The reality is something very simple that sadly many small shop vendors don't understand themselves. Performance for small shop blowers almost always comes down to one simple thing, the diameter of the impeller. The reasons for this are:. Most have to use simple material movement impellers that are built like tanks to handle material hits from pieces of wood. Whenever our cyclone dust bins get full, all goes right through the impeller, so don't get sucked into buying an aluminum impeller that can explode when hit with a wood knot;.

Most use material movement impellers with backward curved blades because these provide the most efficiency with the least noise;. Experiments show that changing blade height over about one third the diameter of the impeller has little impact on impeller efficiency because each blade shadows following blades;. Experiments further show that blade length which establishes the diameter of the impeller is almost totally responsible for establishing impeller efficiency; so,.

These facts let you make an informed decision on what a blower can really produce instead of having to rely on totally useless sales claim information.
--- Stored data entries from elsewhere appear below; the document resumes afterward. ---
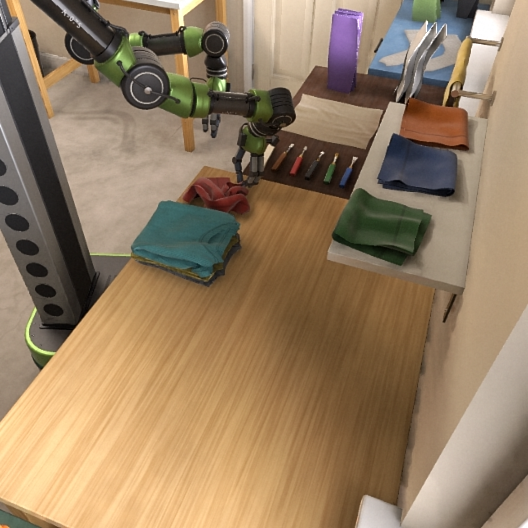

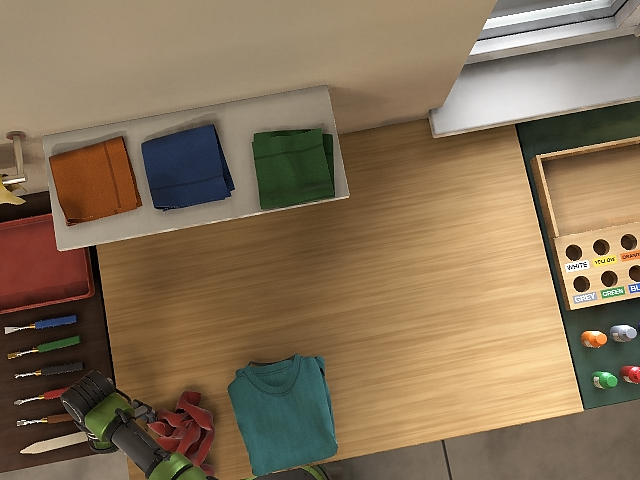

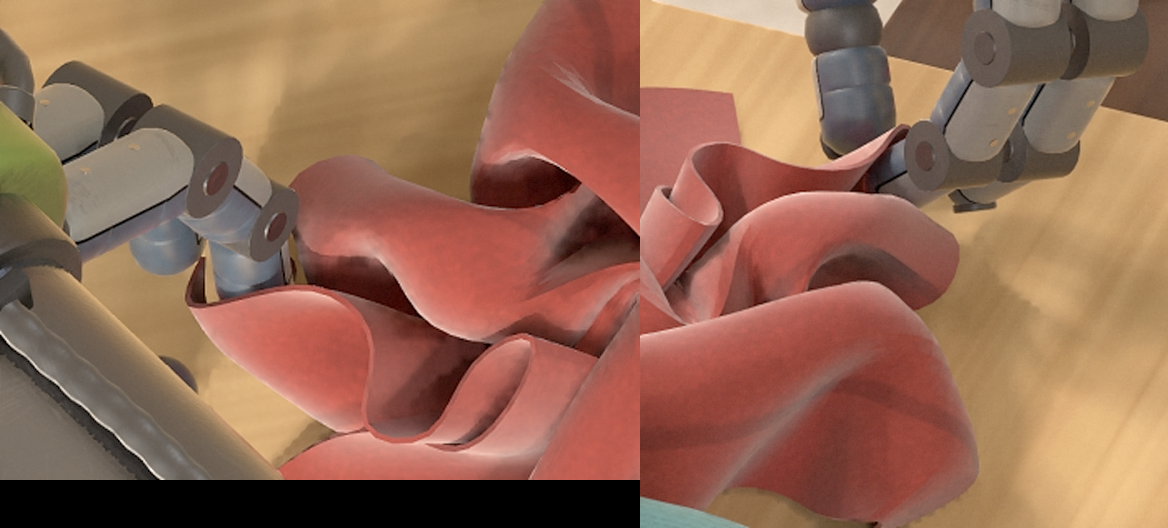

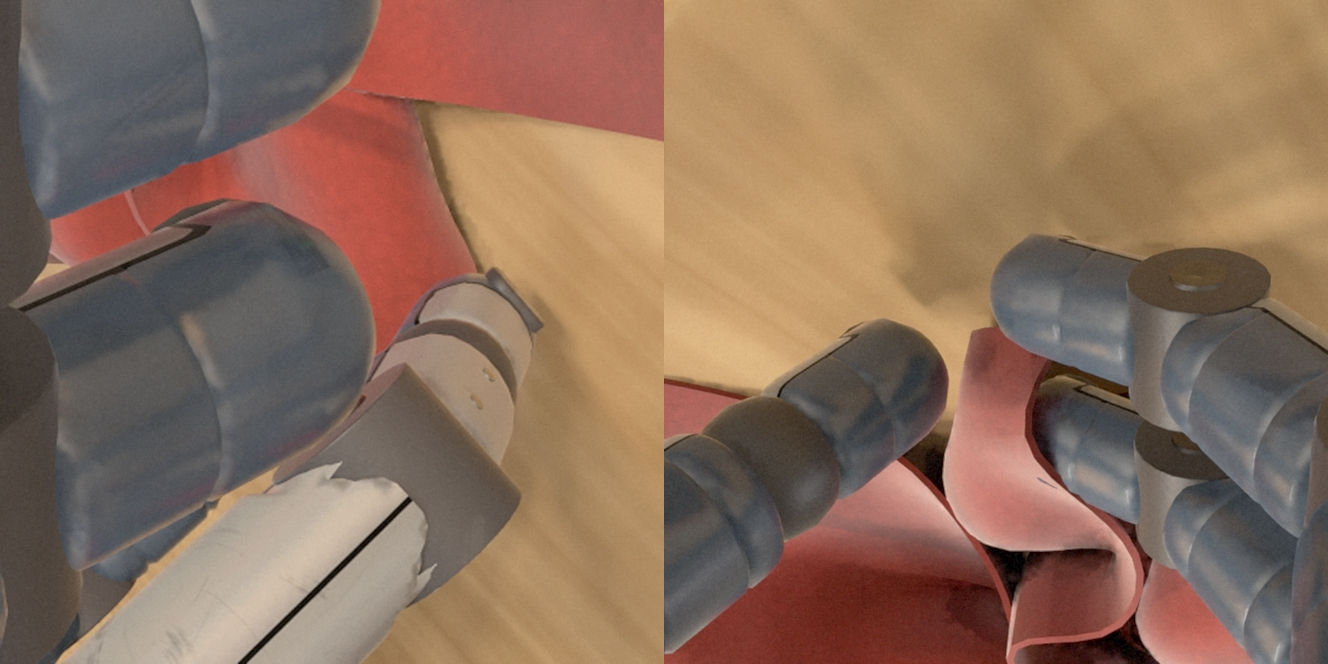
With all virtually identical in performance, you can look at a good ACMA certified fan curve table for an industrial blower with the same size impeller running at RPM.

That table will instantly let you know not only the expected CFM at different resistances, but also the needed horsepower to drive an impeller at that load, and even the size of the inlet needed by that impeller.

If the sales claims don't match, please don't be surprised as many of today's hobbyist blowers appear to look pretty but their designs are so bad that almost any hobbyist with just a few minutes time can build a far better performer using the same impeller.

Dust collector makers have to protect their motors from burning up when allowed to run wide open with no airflow restrictions.